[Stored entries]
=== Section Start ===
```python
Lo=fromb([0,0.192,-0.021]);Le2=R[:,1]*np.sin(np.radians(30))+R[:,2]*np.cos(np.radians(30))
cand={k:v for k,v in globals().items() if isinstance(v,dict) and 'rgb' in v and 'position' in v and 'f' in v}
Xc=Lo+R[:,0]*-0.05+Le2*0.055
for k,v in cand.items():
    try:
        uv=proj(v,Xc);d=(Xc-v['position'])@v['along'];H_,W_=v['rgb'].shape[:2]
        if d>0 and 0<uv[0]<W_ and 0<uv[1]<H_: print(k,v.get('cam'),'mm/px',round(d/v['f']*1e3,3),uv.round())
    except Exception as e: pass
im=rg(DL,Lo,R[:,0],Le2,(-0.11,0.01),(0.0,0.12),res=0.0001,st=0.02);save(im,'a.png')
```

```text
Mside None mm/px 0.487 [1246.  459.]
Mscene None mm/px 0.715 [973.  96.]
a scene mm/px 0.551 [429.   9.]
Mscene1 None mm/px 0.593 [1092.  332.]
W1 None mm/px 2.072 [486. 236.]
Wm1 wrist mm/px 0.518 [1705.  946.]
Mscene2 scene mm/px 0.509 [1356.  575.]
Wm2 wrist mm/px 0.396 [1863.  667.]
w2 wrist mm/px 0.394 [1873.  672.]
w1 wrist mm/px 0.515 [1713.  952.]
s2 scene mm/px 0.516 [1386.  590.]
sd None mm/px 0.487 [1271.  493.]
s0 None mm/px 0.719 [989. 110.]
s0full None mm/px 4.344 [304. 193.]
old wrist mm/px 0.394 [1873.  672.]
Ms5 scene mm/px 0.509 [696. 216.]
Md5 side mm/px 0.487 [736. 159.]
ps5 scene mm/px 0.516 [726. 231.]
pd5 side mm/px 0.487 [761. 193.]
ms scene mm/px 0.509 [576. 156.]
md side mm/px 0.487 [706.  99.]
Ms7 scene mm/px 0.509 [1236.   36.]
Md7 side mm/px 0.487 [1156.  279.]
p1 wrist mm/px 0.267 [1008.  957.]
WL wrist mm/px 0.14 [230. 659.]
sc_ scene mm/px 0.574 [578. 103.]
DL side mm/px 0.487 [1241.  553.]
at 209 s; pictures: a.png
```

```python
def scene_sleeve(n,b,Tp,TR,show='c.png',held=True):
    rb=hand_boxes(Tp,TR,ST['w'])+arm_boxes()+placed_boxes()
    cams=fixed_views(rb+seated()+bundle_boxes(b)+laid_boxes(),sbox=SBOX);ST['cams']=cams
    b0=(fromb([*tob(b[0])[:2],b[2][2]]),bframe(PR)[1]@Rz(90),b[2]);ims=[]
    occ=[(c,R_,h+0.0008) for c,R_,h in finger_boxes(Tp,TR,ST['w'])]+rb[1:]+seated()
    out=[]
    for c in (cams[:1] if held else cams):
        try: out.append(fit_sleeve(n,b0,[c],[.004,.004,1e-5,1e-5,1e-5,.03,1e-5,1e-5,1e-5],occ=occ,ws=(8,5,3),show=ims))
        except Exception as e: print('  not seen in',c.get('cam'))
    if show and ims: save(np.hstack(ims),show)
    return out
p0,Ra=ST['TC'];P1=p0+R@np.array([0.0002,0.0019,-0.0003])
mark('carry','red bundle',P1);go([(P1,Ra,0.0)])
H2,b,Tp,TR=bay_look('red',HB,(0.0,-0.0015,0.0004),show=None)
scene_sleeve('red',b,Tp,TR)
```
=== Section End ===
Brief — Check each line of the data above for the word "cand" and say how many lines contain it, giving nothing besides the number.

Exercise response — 2